Fort de ces éléments, le médecin répond sans hésiter aux objections formulées à l'encontre de la méthode. « Certains disent : “Pourquoi prescrire une pilule pour un problème qui pourrait être résolu par un préservatif ?” Mais c'est comme dire aux femmes qu'on ne leur donne pas la pilule contraceptive parce qu'elles peuvent utiliser des préservatifs. Chacun devrait pouvoir vivre sa sexualité librement. Certaines voudront la pilule, d'autres utiliseront des préservatifs, et d'autres encore voudront être sûres en utilisant les deux méthodes, mais c'est leur droit », insiste-t-il.
Il soutient également que son utilisation devrait être restreinte car elle augmente les infections sexuellement transmissibles (IST). Outre la comparaison avec la pilule contraceptive, il souligne que « les IST étaient déjà en hausse avant la PrEP. De plus, soyons honnêtes, elles se soignent très facilement et ne peuvent être comparées au VIH », affirme-t-il. Il ajoute que les personnes sous PrEP bénéficieront d'un suivi médical régulier, puisqu'elles devront consulter un médecin pour obtenir une ordonnance. Cela permettra un dépistage plus précoce du VIH ou d'autres maladies, la vaccination contre les IST pour lesquelles des vaccins existent, et une prise en charge d'autres problèmes, comme la consommation de drogues associée à certains comportements à risque (le « chemsex », généralement des rapports sexuels de groupe sous l'influence de drogues, durant plusieurs heures).
Enfin, il réfute l'argument économique. « En France, une personne séropositive coûtera au système de santé environ 500 000 € au cours de sa vie. Une boîte de 30 comprimés coûte 200 € en pharmacie, et on estime qu'entre 60 et 70 personnes ont besoin de la PrEP chaque année pour prévenir la transmission. Cet investissement est donc justifié. » En faisant quelques calculs, cela signifie que, dans le pire des cas, le traitement pour ces 70 personnes, à raison d'un comprimé par jour, coûte 168 000 €. Et ce, en supposant une prise quotidienne, car avec un traitement à la demande (uniquement en cas de rapport sexuel prévu), le coût sera moindre. Sans compter qu'il existe déjà des médicaments génériques, quatre fois moins chers. « Les gens ne prendront pas la pilule à vie. Ils la prendront lorsqu'ils n'auront pas de partenaire monogame, lorsqu'ils seront sexuellement actifs », explique-t-il.
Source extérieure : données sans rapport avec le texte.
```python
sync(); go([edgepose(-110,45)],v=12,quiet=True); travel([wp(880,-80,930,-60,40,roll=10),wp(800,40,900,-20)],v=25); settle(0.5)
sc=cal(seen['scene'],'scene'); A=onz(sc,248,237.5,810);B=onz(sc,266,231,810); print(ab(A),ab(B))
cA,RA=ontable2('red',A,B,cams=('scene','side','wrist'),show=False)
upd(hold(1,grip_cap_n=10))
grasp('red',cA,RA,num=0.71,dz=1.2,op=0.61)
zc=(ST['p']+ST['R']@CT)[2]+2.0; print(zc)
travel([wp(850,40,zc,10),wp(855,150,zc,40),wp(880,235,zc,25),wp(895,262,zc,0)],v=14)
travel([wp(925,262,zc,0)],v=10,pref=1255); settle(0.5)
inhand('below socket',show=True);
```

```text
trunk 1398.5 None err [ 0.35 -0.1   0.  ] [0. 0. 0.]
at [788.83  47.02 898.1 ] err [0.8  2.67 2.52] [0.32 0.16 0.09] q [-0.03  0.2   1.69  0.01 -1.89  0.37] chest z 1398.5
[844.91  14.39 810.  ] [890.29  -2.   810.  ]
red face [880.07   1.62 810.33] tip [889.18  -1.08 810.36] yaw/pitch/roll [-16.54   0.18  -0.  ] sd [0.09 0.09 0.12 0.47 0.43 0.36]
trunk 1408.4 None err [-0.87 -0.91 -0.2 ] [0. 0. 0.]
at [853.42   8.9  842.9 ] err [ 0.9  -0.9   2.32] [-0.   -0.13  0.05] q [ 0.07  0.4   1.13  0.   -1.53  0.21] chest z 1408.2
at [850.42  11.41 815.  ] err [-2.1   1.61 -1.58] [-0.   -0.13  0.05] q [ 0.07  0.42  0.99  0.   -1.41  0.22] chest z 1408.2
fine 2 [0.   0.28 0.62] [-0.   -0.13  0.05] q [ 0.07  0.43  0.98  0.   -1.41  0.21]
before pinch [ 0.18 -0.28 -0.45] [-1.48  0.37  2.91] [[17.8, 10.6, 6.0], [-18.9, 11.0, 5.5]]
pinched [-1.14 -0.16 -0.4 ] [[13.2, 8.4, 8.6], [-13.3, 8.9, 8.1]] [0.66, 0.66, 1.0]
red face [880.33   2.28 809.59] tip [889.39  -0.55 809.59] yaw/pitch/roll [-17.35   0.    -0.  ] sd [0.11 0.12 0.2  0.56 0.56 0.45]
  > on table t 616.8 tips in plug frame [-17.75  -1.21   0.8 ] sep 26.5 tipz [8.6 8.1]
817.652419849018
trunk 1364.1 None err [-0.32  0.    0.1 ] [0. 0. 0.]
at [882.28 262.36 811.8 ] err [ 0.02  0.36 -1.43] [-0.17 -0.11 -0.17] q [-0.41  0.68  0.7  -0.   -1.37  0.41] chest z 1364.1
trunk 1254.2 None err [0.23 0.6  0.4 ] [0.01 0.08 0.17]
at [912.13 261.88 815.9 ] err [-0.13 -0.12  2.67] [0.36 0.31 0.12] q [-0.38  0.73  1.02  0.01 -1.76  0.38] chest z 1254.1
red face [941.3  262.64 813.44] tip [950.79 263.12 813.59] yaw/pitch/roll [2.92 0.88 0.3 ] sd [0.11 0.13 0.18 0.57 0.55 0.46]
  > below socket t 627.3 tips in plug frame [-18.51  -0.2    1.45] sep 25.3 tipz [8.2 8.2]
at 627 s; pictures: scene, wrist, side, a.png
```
Pour éviter tout soupçon, le gouvernement français rembourse également les préservatifs , les deux méthodes sont donc gratuites.
Molina est convaincu que toute personne qui en ressent le besoin devrait pouvoir accéder à la pilule. « Ce n'est pas une méthode d'urgence pour les hommes homosexuels ayant des relations sexuelles occasionnelles. Il ne faut pas l'associer à eux, car certaines personnes refuseront alors de l'utiliser ou penseront qu'elle ne leur est pas destinée. Seules les personnes en couple monogame avec une personne séronégative ou séropositive sous traitement et présentant une charge virale indétectable [c'est-à-dire une concentration du virus dans le sang si faible qu'elle ne peut être transmise] ne sont pas éligibles », insiste-t-il. « Ce qui est inacceptable, c'est d'annoncer un diagnostic de VIH à une personne sans l'avoir préalablement informée de l'existence d'un moyen de prévention », conclut-il.